HER2 (Human Epidermal growth factor Receptor) gene is a proto-oncogene, located on chromosome 17 q12–21.32, and is responsible for cellular proliferation, differentiation, and repair [1].

Through encoding a cell membrane tyrosine kinase receptor p185 HER2 oncoprotein (HER-2/neuorerbB-2); HER2 gene can stimulate cell proliferation through the RAS-MAPK downstream signaling pathway and inhibit cell death through the pathway of phosphatidylinositol 3’-kinase-AKT-mammalian target of rapamycin (mTOR) [2].

HER2 protein can be overexpressed in various types of cancer like breast, gastric, ovarian, colorectal and lung cancer, usually through increase HER2 gene copy numbers (amplification) [3].

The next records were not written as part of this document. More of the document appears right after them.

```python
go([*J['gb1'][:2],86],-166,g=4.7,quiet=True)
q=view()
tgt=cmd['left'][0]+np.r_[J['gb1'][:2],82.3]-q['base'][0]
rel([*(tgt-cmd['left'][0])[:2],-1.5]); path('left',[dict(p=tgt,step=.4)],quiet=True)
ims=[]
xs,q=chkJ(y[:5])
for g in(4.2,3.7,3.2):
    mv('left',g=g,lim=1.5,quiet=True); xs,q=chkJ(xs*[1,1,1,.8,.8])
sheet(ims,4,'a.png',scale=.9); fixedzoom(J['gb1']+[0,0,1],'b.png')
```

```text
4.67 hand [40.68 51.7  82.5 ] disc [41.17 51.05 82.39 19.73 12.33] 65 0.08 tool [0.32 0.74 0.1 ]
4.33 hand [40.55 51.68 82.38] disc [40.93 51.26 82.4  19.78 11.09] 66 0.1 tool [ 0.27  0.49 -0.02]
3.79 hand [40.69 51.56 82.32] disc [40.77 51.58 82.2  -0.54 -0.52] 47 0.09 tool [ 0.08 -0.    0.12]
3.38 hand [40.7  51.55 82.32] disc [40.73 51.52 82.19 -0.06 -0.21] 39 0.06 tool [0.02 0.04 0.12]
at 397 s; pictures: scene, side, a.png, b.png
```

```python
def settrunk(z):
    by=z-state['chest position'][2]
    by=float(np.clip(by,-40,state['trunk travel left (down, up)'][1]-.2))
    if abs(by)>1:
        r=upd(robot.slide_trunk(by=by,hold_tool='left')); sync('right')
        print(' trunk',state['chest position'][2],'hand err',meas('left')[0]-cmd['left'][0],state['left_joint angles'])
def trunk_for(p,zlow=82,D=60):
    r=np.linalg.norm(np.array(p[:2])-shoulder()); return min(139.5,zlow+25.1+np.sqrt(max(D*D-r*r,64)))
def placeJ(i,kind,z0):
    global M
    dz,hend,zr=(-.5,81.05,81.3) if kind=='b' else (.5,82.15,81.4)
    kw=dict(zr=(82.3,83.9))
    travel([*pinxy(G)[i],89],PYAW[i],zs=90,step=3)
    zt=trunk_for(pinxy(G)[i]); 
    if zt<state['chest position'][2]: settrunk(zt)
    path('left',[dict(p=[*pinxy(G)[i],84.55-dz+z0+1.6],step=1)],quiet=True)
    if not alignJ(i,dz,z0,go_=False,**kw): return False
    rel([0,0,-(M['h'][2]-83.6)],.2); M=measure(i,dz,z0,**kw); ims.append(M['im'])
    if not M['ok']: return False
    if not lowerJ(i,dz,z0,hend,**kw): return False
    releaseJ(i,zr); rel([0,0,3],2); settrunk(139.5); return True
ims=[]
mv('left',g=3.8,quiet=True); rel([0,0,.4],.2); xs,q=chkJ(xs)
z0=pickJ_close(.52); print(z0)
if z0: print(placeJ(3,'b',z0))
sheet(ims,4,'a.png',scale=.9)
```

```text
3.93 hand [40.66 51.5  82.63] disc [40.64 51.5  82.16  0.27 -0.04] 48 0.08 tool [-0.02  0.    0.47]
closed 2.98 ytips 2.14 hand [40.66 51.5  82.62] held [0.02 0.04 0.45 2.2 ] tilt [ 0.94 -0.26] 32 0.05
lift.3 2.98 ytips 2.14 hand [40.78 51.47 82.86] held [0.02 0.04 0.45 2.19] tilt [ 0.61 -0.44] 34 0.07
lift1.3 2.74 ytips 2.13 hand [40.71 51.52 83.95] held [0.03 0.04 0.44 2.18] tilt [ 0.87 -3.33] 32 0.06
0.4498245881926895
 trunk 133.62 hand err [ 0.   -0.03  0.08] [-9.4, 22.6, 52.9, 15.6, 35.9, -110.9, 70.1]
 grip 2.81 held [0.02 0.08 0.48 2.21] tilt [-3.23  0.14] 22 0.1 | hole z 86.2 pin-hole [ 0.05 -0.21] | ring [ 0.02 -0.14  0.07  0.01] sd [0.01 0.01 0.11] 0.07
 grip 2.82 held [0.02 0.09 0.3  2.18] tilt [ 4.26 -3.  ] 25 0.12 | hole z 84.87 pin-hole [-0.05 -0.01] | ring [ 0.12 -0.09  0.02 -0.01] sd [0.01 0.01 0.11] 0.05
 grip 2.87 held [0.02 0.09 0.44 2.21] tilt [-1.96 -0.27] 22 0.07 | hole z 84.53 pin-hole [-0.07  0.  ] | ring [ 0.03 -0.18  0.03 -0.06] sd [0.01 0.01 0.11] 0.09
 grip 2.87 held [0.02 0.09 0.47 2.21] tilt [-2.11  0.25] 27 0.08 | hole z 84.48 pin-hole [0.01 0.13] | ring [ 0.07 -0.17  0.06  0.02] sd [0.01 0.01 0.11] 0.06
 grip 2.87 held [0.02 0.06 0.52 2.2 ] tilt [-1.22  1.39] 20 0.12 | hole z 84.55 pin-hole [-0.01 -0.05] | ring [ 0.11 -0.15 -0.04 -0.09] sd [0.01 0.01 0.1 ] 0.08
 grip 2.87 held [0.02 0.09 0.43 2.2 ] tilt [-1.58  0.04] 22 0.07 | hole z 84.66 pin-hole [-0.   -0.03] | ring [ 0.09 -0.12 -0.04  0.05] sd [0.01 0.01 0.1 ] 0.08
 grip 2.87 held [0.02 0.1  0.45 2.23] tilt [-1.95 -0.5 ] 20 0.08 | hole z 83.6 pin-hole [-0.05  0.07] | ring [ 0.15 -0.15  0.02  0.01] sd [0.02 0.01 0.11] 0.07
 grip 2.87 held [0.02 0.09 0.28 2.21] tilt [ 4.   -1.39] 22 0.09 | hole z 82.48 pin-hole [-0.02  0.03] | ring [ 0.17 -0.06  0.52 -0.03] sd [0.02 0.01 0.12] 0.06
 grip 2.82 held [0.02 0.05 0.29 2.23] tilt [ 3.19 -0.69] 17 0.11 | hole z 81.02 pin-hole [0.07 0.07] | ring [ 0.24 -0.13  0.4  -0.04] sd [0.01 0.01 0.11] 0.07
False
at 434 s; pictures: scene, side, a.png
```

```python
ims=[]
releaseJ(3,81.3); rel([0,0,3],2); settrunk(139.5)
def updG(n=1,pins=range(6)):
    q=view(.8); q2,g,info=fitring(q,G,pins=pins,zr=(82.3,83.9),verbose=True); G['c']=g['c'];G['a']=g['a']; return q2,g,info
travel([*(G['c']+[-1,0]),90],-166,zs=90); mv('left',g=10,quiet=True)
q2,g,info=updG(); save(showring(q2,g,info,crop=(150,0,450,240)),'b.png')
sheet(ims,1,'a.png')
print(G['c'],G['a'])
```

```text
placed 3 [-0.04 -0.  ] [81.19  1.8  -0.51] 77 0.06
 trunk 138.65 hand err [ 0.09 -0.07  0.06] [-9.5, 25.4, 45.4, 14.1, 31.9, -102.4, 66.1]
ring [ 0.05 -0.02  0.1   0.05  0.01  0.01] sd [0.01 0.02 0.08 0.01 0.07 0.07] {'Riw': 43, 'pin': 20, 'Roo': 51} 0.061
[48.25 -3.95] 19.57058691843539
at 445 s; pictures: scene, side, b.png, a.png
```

Breast cancer (BC) is a heterogenous disease with five different molecular subtypes [4]. HER2 overexpression is identified in 18–30 % of primary BC patients, and is associated with rapid local recurrence, poor prognosis, shorter disease-free and overall survival (OS) in patients who don’t receive adjuvant therapy [5].

The accurate HER2 status assessment is essential to select BC patients who can benefit from the specific anti-HER2 targeted therapies such as Rastuzumab, Lapatinib, Pertuzumab, and other novel anti-HER2 targeted therapies [6]. All have been proved to improve HER2 +ve patients’ survival and outcome [7].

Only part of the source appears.